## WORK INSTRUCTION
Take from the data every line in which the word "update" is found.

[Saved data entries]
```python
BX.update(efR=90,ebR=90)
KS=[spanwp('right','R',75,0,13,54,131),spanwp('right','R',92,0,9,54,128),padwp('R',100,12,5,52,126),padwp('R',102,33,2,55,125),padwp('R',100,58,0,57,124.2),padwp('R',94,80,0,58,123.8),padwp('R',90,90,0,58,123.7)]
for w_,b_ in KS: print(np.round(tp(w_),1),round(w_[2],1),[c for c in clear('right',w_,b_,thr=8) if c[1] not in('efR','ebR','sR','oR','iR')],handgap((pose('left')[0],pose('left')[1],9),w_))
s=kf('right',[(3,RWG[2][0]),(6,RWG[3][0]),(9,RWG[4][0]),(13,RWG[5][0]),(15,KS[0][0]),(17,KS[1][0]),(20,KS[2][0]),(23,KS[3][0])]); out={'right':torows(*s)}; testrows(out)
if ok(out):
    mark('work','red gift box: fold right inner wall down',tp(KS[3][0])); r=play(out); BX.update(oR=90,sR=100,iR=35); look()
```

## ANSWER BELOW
BX.update(efR=90,ebR=90)
    mark('work','red gift box: fold right inner wall down',tp(KS[3][0])); r=play(out); BX.update(oR=90,sR=100,iR=35); look()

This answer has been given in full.